A good example of pathway I city-regions is the Snyder micropolitan statistical area in northwestern Texas. 9 Its economic trajectory is strongly shaped by its location in the Permian Basin with associated oil resources. The discovery of the first major well in Scurry County in 1948 led to a fundamental shift in the local economic structure, and the development of the nearby Kelly-Snyder Oilfield turned Snyder into an oil town with more than 25% of employment in 2017 linked with mining, quarrying, and oil and gas extraction (United States Census Bureau, 2017).
Aside from its strong energy economy with a dense network of drilling and fracking locations, which benefited from the oil boom during the observation period, Snyder experienced a remarkable increase in connectivity through new inward investments. From 1993 through 2017, the number of subsidiaries linked to the energy economy increased from zero to four (LexisNexis, 2018). Activities of these affiliates included drilling, pumping, construction, transportation, and commercial and investment services. This increase in economic connectivity was associated with significant benefits to the regional economy. Most importantly, these investments brought in new drilling/fracking technologies and helped implement more efficient oil production, but also generated skills and resources to improve market access and provided capital for expansion projects. This increased economic connectivity was critical to support the energy economy to exploit growth opportunities (even in wind turbines).

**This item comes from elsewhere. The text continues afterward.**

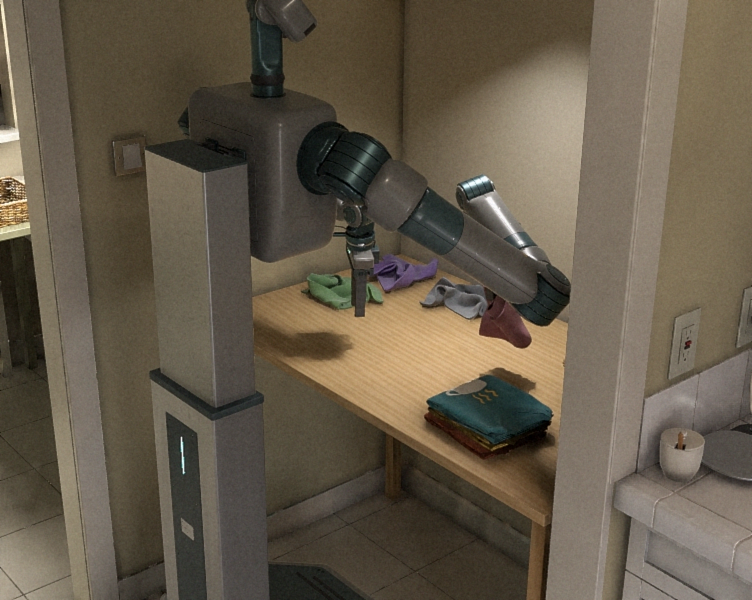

Growth pathway II: High-immigration energy towns
Pathway II describes average places with a similar economic specialization, dominated by the energy economy (present core condition) and the absence of manufacturing (absent contributing condition). In contrast to pathway I, corresponding city-regions were characterized by a substantial increase in the share of foreign-born residents (present core condition). These immigrants had skills that matched the demand for labor in the growing energy sector associated with fracking techniques. Average places of this type were in the southern parts of the United States and particularly benefited from migration from Mexico. In contrast, connectivity change and skill/education levels played a less important role (‘did not matter’). We refer to pathway II average places as high-immigration energy towns.

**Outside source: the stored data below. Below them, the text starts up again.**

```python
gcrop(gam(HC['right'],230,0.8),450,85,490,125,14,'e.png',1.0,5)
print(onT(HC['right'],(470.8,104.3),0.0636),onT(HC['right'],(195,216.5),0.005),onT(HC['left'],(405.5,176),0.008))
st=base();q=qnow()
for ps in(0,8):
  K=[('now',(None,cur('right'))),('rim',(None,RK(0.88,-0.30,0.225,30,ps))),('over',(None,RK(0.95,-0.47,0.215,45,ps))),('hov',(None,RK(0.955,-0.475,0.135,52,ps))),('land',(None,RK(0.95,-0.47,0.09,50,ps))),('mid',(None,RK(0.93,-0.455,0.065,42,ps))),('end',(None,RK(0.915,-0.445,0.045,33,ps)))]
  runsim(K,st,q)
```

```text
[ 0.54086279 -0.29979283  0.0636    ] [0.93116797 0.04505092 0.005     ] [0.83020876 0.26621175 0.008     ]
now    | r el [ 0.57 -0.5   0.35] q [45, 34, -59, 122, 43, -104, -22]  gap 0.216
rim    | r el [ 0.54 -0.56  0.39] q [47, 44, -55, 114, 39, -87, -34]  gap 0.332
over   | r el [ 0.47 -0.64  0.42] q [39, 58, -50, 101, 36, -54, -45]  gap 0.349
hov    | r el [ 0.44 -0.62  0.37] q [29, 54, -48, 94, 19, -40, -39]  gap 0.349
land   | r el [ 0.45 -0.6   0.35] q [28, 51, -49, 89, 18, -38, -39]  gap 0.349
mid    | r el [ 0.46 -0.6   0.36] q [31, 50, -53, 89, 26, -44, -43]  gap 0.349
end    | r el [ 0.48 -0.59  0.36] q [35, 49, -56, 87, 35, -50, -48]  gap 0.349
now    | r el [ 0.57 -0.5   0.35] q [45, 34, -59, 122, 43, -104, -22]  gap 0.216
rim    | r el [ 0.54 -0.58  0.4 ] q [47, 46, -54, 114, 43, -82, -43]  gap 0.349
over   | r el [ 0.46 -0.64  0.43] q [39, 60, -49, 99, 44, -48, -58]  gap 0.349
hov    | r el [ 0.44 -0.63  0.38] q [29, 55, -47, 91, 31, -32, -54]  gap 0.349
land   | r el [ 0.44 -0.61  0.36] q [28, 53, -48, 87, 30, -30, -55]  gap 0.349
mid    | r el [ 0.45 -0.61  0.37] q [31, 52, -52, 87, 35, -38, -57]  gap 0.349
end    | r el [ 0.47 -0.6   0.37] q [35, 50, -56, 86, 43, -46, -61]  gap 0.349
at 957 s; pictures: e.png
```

A typical average place representing pathway II is the Hobbs micropolitan statistical area in the southeastern corner of New Mexico. 10 The Hobbs region has significant oil and gas reserves due to its location in the Permian Basin and a long history as an energy town since the early 1930s. It developed into one of the top oil-producing areas in New Mexico (Business Facilities, 2018). Unlike pathway I energy towns, one of Hobbs’ supportive conditions was the strong growth of its foreign-born labor force in keeping up with the demand from the oil and gas industry. Due to its proximity to the U.S.-Mexico border, Hobbs had relatively easy and consistent access to immigrant workers from Mexico and other countries in the Americas. The inflow of immigrants resulted in substantial changes to Hobbs’ ethnic makeup: from 1990 to 2017, the foreign-born population increased from 7.2% to 16.8% of the total population, and the share of Latino residents reached 56.8% in 2017, playing a critical role in the local economy. According to the U.S. Census Bureau (2021), immigrant workers in 2017 accounted for 27.5% of workers in resource-based industries in Hobbs, compared to 7.2% in New Mexico and 2.6% in the United States.

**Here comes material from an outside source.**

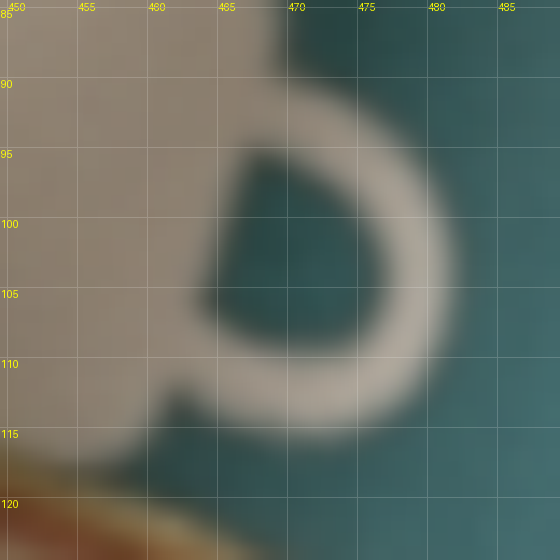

This is, however, not an entirely positive story. Beyond the emphasis on fossil fuels, media reports (Hay, 2019; Hedden, 2021; Paraskova, 2019) highlight that local businesses in Hobbs often hire (im)migrant laborers (including temporary and undocumented workers) because they can be paid less and are willing to do more physically challenging and dangerous work than their U.S.-born counterparts. These workers have relatively few options in seeking employment and face stiff competition from a large pool of workers, suggesting that rising average incomes in Hobbs may have been accompanied by the exploitation of some marginalized workers.
Growth pathway III: Skilled energy towns
Like pathways I and II, average places associated with pathway III are also characterized by an economic specialization in the energy economy (present core condition) and the lack of a developed manufacturing and public-sector economy (absent contributing conditions). As opposed to the prior pathways, however, the skill/education level (share of residents with a college degree or higher) played a crucial role in these places as a present core condition, while economic connectivity and migration/population changes ‘did not matter’. Since the college-educated labor force is an important component of their growing energy economy, we refer to these places as skilled energy towns.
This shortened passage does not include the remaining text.